Tags

, , , , , ,

If I’m frank, I must admit that I stay as far away from politics and discussions of feminism as possible. However, in recent months, I have found my stance on such conversations changing – at least in part. While I still don’t really follow the politics of governance (etc.) I do follow the politics of living. Don’t stress yet if my division of political types has you confused, I’ll explain.

There are politics involved in poverty, and there are degrees of poverty. New Zealand is a first world country, which has the dubious honour of having some of the most unaffordable housing in the world. It is important to know that this doesn’t compare house prices with those in other countries directly, it compares them to income. The reality is that a minimum wage job will not pay ALL the bills if there is more than one person being supported by it (and by this I refer to the small type of human, more commonly known as children). As a single mother this is a fact that I must keep in mind as I search for employment. And if, by some miracle, it does pay all the bills you had best hope that your child doesn’t run through shoes, and that you don’t get sick enough to need a doctor – or that should you get sick that you do it well enough to be hospitalised.

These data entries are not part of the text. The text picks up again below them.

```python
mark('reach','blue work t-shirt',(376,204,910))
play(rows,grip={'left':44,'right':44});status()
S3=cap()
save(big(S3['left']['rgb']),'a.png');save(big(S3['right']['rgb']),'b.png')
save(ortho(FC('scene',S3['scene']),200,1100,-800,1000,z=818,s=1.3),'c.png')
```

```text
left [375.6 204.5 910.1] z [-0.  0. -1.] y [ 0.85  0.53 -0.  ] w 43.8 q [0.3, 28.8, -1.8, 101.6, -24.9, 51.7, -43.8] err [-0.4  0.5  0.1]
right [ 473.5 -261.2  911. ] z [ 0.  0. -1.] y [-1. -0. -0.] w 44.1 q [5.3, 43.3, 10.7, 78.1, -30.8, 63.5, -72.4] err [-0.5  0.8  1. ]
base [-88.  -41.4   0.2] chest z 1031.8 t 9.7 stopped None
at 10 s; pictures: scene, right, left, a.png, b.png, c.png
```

A brief note on feminism and me. I consider myself a feminist. I’m neither a man-hater, nor a lesbian – common misconceptions until recently where I live. I believe that if you can do the same job just as well as a man (regardless of what that job might be) that you should be paid equally. I don’t believe that women should be taxed more, or otherwise penalised for a cyclic bodily function that they will have to live with for 30 years, or more, of their lives. And I don’t care whether or not you agree with me.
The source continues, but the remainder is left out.